Vous pourriez penser : « Notre dépôt est privé, nous sommes en sécurité. » Mais que se passe-t-il lorsque l'ordinateur portable d'un sous-traitant est volé ? Ou lorsqu'un compte GitHub personnel d'un développeur est compromis ? Une fois ces clés divulguées, un attaquant peut les scanner et les utiliser pour pénétrer instantanément dans votre environnement. Le cloud pentesting implique la « chasse aux secrets » : la recherche de ces clés divulguées dans les journaux, le code et les métadonnées.

Serverless and Container Escape

Avec l'essor de Lambda, Fargate et Kubernetes, le « serveur » est devenu une abstraction. Cependant, ce n'est pas de la magie. Les vulnérabilités dans les images de conteneurs ou les espaces de noms Kubernetes mal configurés peuvent permettre à un attaquant de « s'échapper » du conteneur et d'accéder à l'hôte sous-jacent ou à d'autres conteneurs s'exécutant sur le même cluster.

Comment le Cloud Pentesting diffère du Vulnerability Scanning

Je vois souvent cette conversation dans les salles de réunion : « Pourquoi payons-nous pour un Penetration Test alors que nous avons déjà un vulnerability scanner ? »
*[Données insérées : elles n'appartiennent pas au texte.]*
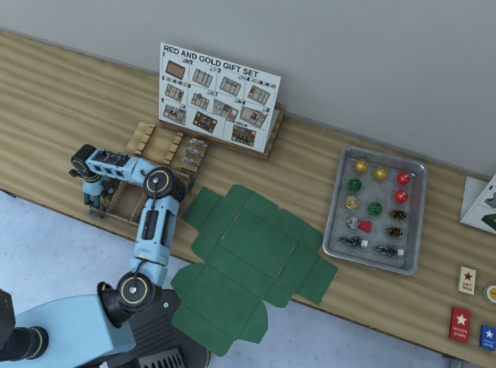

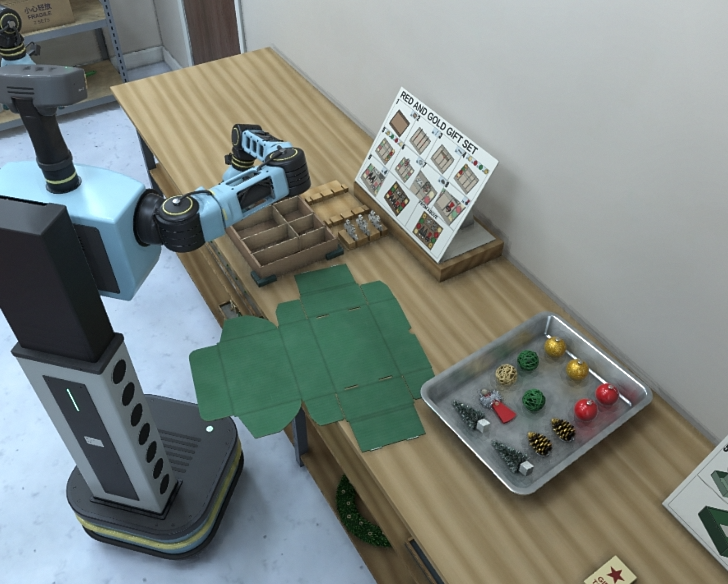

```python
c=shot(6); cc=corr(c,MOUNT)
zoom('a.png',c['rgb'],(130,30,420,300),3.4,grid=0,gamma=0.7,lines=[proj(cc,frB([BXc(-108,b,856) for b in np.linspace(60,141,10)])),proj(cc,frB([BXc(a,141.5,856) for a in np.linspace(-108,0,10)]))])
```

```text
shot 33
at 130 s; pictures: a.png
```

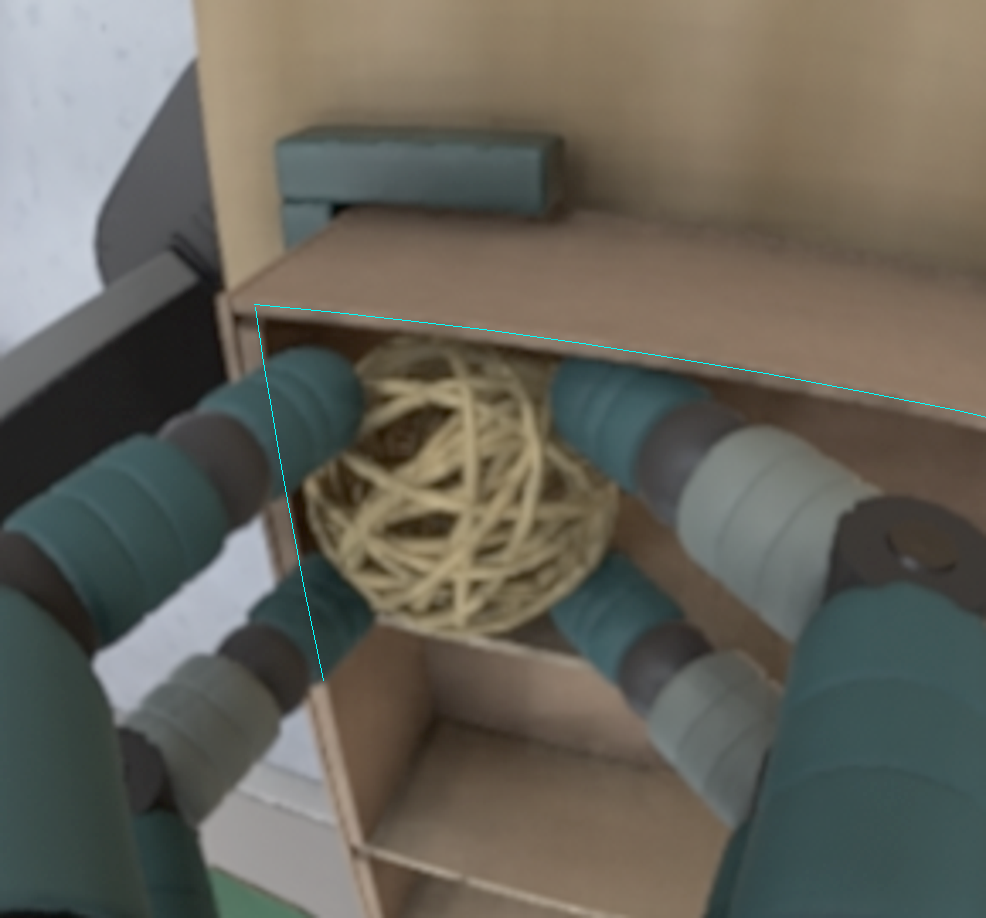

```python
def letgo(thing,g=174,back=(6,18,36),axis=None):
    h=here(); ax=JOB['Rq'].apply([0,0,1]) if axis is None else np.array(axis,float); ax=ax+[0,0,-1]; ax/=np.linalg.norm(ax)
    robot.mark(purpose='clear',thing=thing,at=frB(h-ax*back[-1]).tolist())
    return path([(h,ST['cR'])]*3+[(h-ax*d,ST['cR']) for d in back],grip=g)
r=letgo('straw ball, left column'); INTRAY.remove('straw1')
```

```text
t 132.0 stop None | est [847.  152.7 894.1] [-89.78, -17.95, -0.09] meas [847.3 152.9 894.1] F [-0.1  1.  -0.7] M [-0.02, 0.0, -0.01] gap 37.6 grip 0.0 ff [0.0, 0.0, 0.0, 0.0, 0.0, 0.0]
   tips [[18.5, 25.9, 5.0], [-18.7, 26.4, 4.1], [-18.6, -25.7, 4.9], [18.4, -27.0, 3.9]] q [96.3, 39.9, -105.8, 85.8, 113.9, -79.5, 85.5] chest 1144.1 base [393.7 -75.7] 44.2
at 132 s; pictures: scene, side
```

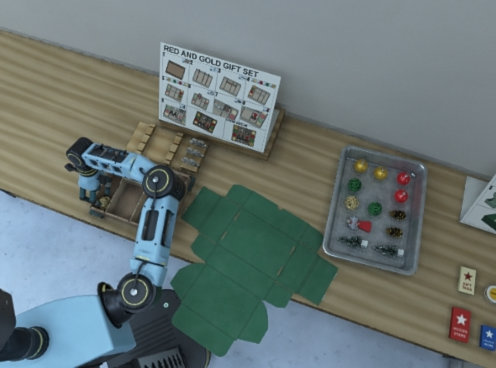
C'est une question légitime, mais la réponse est simple : un scanner trouve les trous ; un pentester les traverse pour voir où ils mènent.

La perspective du Scanner (Automatisée)

Un vulnerability scanner est comme un inspecteur en bâtiment qui fait le tour de votre maison. Il voit qu'une fenêtre est déverrouillée. Il écrit « Fenêtre déverrouillée » sur sa liste. Il n'entre pas. Il ne vérifie pas s'il y a un coffre-fort dans la chambre. Il vous dit simplement que la fenêtre est ouverte.

Les scanners sont parfaits pour :

  • Trouver les CVE (Common Vulnerabilities and Exposures) connues.
  • Vérifier les versions de logiciels obsolètes.
  • Scanner les ports ouverts.
  • Vous donner une base de référence de votre « surface d'attaque ».

La perspective du Pentester (Humain + Automatisé)

Un penetration tester est comme un voleur professionnel embauché par le propriétaire. Il voit la fenêtre déverrouillée et il l'escalade. Une fois à l'intérieur, il se rend compte que le couloir est sombre, mais il trouve un trousseau de clés sur la table de la cuisine. Ces clés ouvrent la porte du sous-sol, où il trouve le rack de serveurs. Il se rend alors compte que le rack de serveurs est mal configuré, ce qui lui permet d'accéder aux données de paie de l'entreprise.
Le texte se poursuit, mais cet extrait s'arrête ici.